Louis-Philippe Brodeur, PC, QC (* 21. August 1862 in Belœil, Québec; † 2. Januar 1924 in Sillery, Québec) war ein kanadischer Politiker und Richter. Von 1891 bis 1911 war er liberaler Abgeordneter im Unterhaus, davon drei Jahre als Speaker und vier Jahre als Minister. Anschließend war er bis 1923 Richter am Obersten Gerichtshof. Schließlich amtierte er bis zu seinem Tod als Vizegouverneur der Provinz Québec.

Biografie[Bearbeiten]

Brodeur studierte Recht an der Université de Laval in Montreal. Dort absolvierte er ein Praktikum in der Kanzlei des späteren Quebecer Premierministers Honoré Mercier. 1884 erhielt er die Zulassung als Rechtsanwalt und eröffnete eine eigene Kanzlei. Er schrieb Artikel für mehrere liberale Zeitungen und gehörte 1896 zu den Mitbegründern der Zeitung Le Soir, die jedoch nach nur vier Monaten ihr Erscheinen einstellte.

Als Kandidat der Liberalen Partei trat Brodeur zu den Unterhauswahlen 1891 an und siegte im Wahlbezirk Rouville. In den Jahren 1896, 1900, 1904 und 1908 gelang ihm jeweils die Wiederwahl. Premierminister Wilfrid Laurier ernannte ihn im August 1896 zum stellvertretenden Speaker des Unterhauses, im Februar 1901 zum Speaker. Nach einer Kabinettsumbildung folgte im Januar 1904 Brodeurs Aufnahme in die Bundesregierung. Zunächst war er Minister für Inlandsteuern, ab Februar 1906 Seefahrt- und Fischereiminister. 1907 nahm er als Delegierter Kanadas an der Reichskonferenz in London teil und war auch an den Verhandlungen über ein Handelsabkommen mit Frankreich beteiligt.

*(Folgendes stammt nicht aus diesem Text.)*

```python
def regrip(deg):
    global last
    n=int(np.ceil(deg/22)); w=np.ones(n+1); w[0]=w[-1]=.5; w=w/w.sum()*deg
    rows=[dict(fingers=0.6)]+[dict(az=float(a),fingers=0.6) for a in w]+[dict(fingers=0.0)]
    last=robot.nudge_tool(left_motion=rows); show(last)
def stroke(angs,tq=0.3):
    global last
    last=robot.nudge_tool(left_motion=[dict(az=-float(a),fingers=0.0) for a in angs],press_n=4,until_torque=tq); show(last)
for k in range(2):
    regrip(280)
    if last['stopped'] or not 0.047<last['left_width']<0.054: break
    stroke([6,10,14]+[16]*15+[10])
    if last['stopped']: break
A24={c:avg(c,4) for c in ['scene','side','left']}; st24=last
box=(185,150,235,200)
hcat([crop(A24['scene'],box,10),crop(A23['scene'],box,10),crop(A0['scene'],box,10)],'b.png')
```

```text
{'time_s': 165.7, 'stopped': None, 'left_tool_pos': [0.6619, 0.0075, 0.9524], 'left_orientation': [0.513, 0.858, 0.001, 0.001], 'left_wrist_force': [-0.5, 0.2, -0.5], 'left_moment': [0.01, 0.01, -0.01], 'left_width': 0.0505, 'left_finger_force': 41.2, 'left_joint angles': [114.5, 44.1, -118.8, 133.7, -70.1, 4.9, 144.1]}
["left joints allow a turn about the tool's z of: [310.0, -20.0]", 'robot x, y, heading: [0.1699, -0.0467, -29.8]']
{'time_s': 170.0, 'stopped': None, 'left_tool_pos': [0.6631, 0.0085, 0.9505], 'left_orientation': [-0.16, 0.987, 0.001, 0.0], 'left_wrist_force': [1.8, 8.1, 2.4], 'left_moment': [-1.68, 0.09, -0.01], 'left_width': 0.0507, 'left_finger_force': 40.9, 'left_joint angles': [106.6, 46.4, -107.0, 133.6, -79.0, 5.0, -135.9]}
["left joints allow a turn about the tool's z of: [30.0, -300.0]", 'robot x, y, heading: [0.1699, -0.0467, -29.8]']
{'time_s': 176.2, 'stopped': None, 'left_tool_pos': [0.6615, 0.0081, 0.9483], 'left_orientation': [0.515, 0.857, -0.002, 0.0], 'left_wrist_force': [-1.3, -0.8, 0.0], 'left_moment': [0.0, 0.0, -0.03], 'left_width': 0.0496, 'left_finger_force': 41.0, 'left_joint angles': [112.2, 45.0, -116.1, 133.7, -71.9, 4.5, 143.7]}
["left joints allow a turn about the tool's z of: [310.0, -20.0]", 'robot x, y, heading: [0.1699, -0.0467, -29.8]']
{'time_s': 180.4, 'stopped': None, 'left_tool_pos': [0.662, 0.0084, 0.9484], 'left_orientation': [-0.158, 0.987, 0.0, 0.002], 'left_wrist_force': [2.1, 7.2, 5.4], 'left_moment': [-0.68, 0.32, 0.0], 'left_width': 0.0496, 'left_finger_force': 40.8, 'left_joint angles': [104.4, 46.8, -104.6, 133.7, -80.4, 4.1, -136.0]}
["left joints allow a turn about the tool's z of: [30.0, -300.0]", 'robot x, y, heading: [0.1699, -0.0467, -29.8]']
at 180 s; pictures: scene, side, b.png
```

Im Mai 1910 übernahm Brodeur zusätzlich die Leitung des neu geschaffenen Marineministeriums und war in dieser Funktion maßgeblich an der Gründung der Royal Canadian Navy beteiligt. Aus gesundheitlichen Gründen verzichtete er darauf, zu den Unterhauswahlen 1911 anzutreten und erklärte am 10. August 1911 seinen Rücktritt. Laurier zeigte sich für die geleisteten Dienste erkenntlich und ernannte Brodeur am darauf folgenden Tag zum Richter am Obersten Gerichtshof. Diese Ernennung war rein politisch motiviert, da er keinerlei Erfahrung als Richter hatte.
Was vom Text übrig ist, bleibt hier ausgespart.